JOÃO DA PEDRA PRETA
Homem de temperamento forte e atos inteligentes, conseguiu escrever sua história, que guardamos com carinho em nossas lembranças
João Alves Torres Filho, conhecido como Joãozinho da Goméia, nasceu em 1914 na cidade de Inhambupe, interior da Bahia, predestinado a ser um astro. No final de sua adolescência já tinha seu terreiro e filhos-de-santo. Não era considerado pela elite dos candomblés baianos como um sacerdote sério e de legitimidade.
Contavam que sua iniciação não condizia com os mesmo padrões dos ritos da religião e alguns o taxaram como pai-de-santo charlatão, que usurpou o título para se promover.
Mas nada disso abalava o jovem Babalorixá, que também tinha seus defensores: - "Se estivesse vivo ninguém ousaria falar na sua cara", diziam.

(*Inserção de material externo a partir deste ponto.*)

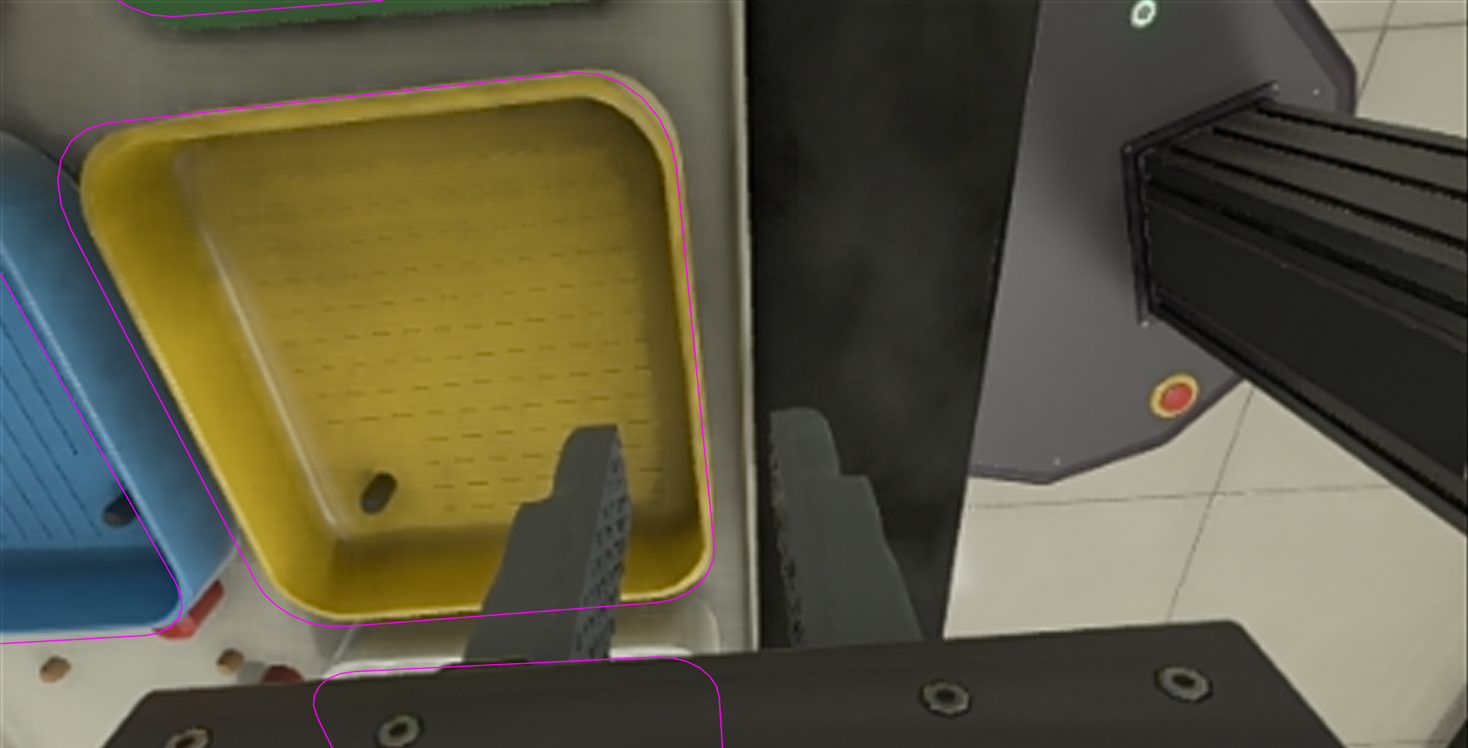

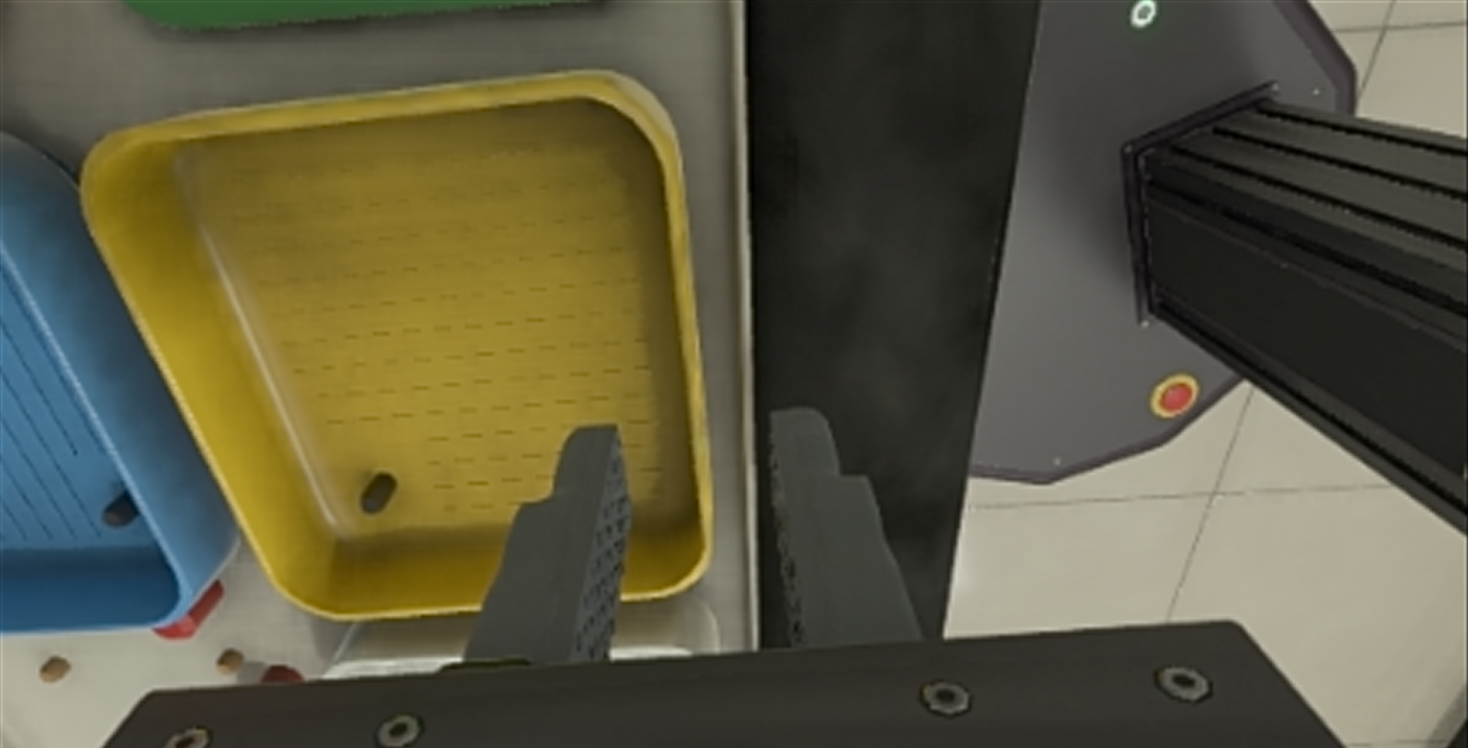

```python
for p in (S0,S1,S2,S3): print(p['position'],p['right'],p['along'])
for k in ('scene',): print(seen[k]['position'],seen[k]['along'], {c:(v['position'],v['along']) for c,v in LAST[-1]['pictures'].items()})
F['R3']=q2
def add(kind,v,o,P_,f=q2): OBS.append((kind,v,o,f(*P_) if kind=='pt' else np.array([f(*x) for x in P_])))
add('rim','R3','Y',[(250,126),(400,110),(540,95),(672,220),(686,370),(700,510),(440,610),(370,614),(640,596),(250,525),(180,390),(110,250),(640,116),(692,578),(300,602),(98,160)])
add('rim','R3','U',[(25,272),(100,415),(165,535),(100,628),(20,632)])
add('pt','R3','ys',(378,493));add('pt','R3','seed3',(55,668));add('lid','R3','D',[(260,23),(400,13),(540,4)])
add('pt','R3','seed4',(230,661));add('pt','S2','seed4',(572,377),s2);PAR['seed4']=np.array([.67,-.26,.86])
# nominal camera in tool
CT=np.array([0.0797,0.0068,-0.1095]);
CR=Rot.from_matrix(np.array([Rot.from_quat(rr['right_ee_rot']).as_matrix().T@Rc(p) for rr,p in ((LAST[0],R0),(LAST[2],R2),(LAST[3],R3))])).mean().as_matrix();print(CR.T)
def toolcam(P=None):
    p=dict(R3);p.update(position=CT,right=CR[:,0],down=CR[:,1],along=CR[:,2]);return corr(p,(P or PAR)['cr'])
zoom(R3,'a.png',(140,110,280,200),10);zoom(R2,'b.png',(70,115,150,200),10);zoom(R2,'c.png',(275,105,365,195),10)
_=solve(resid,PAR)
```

Fundou seu primeiro terreiro no bairro de São Caetano, na Rua Goméia, na Bahia, a qual deu origem ao nome popular do seu axé. Depois de algum tempo fundou o seu segundo terreiro no bairro de Copacabana, Duque de Caxias, baixada fluminense do Rio de Janeiro.

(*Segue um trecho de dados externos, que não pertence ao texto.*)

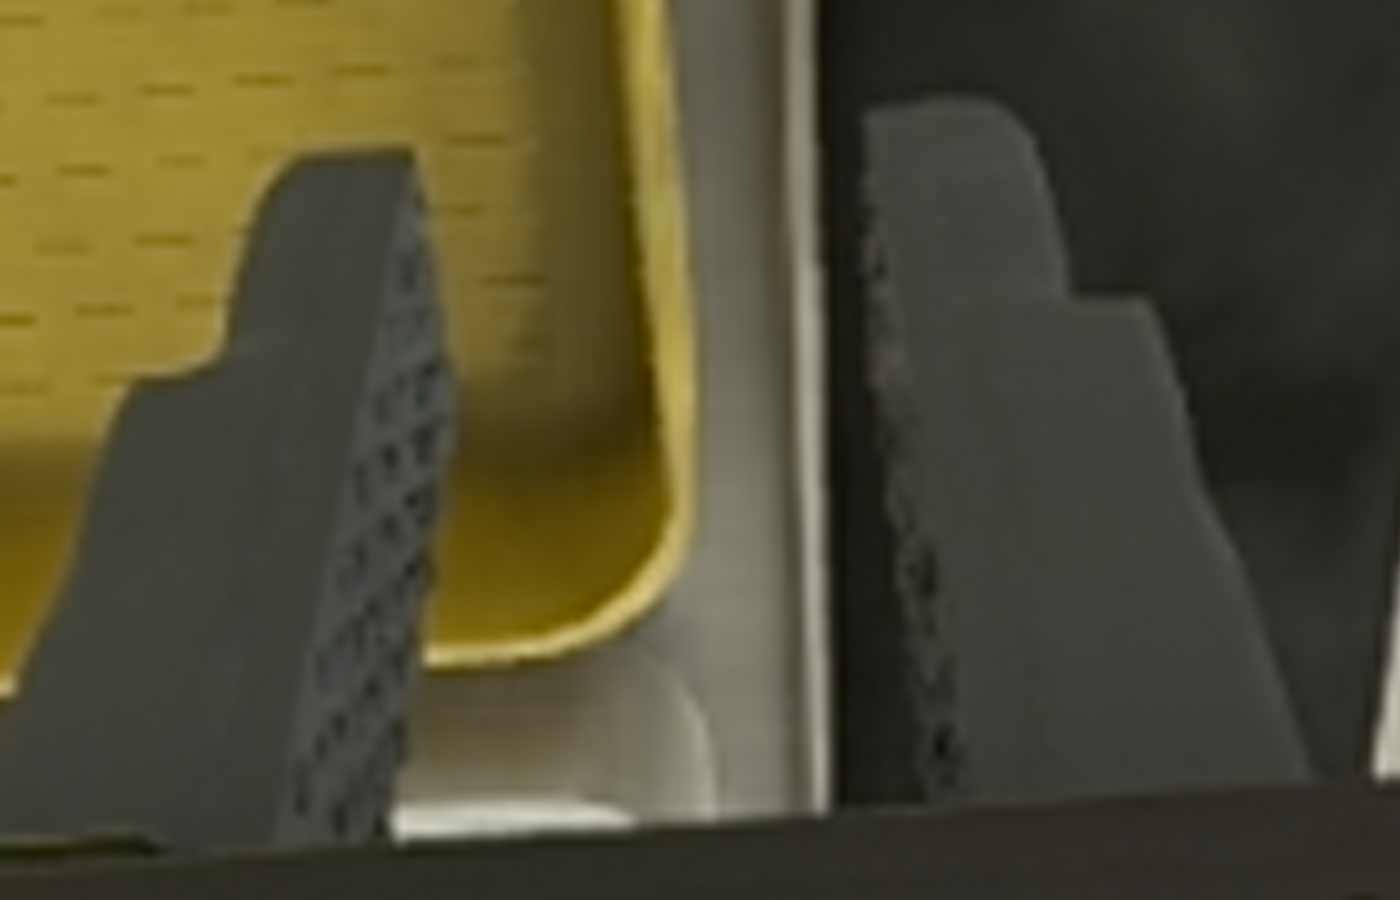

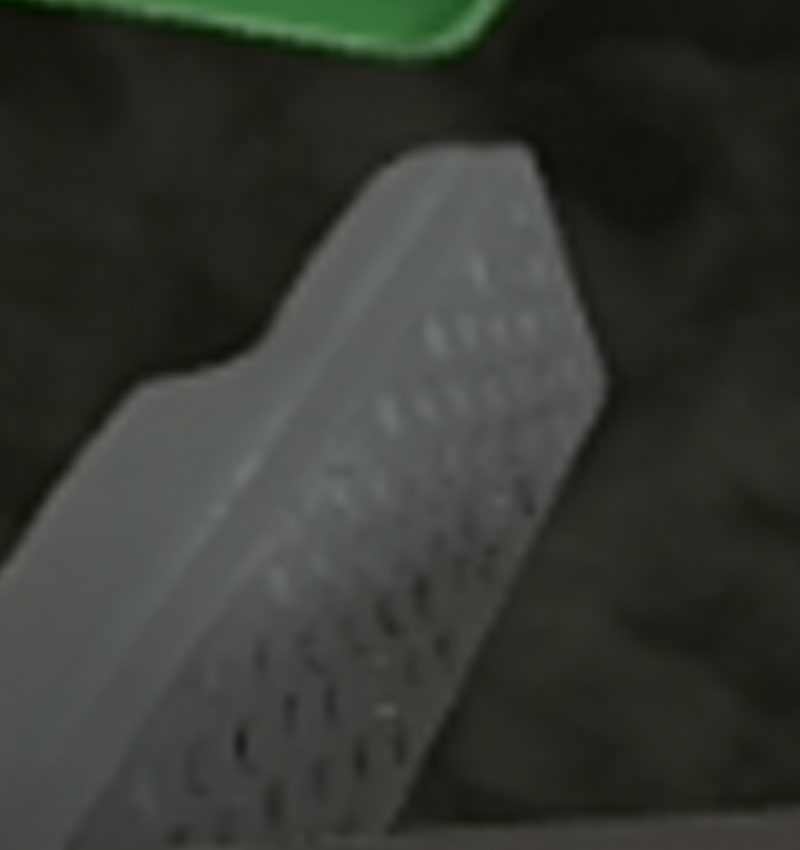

Durante as décadas de 50 e 60, sua meteórica ascensão incomodou muita gente. Descobriu a força da imprensa e se deixou levar. Foi diversas vezes capa da Revista Cruzeiro e sempre deu entrevistas picantes. Não concordava com muitas das grandes mães-de-santo da época, as quais achava ignorantes e intolerantes.
FILHOS DE SANTO
Teve muitos filhos-de-santo, os quais ainda hoje se orgulham de serem descendentes dessa raiz "Goméia". Muita gente importante freqüentava sua casa, como artistas e políticos e conta-se que os ex-presidentes Getúlio Vargas e Juscelino Kubitschek, foram seus clientes.
Ótimo bailarino, suas divindades manifestadas enchiam os olhos de seus convidados de um belo espetáculo.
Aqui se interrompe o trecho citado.